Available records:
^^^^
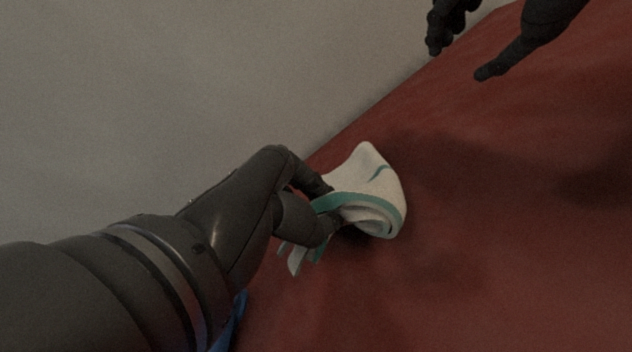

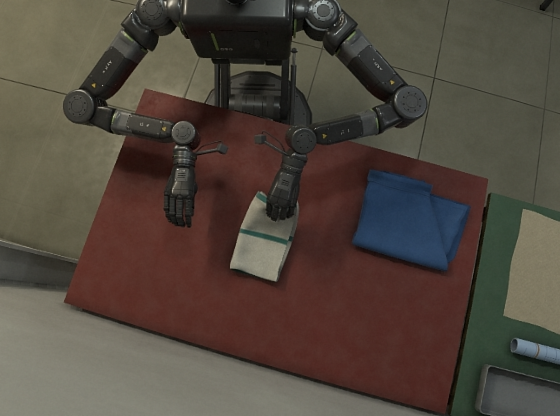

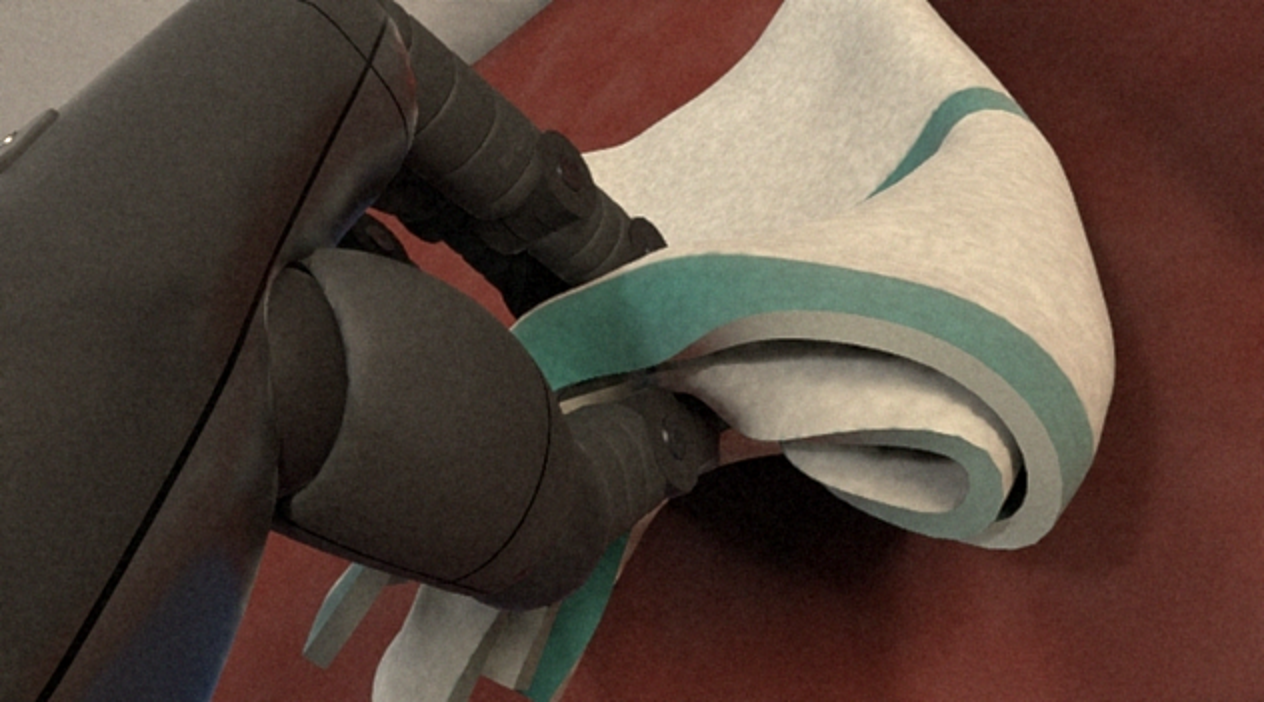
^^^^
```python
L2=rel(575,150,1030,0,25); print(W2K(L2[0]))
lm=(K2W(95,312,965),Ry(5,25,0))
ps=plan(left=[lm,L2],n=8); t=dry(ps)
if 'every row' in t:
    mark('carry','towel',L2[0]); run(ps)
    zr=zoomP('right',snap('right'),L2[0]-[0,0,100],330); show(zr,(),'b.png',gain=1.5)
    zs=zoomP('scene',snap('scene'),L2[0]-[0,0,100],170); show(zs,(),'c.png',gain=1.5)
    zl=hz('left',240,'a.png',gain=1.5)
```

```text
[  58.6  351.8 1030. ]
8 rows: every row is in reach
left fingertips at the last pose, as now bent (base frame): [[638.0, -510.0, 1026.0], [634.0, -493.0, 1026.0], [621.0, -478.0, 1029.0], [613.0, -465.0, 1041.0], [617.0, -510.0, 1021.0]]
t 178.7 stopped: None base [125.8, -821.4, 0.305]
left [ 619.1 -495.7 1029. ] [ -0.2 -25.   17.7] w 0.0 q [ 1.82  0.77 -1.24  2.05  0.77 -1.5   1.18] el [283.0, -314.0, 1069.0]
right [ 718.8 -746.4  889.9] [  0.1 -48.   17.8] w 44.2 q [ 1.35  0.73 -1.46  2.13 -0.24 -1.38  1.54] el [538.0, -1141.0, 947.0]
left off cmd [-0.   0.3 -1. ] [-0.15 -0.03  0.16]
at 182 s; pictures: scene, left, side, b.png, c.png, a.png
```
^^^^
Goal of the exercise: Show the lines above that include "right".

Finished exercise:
    zr=zoomP('right',snap('right'),L2[0]-[0,0,100],330); show(zr,(),'b.png',gain=1.5)
right [ 718.8 -746.4  889.9] [  0.1 -48.   17.8] w 44.2 q [ 1.35  0.73 -1.46  2.13 -0.24 -1.38  1.54] el [538.0, -1141.0, 947.0]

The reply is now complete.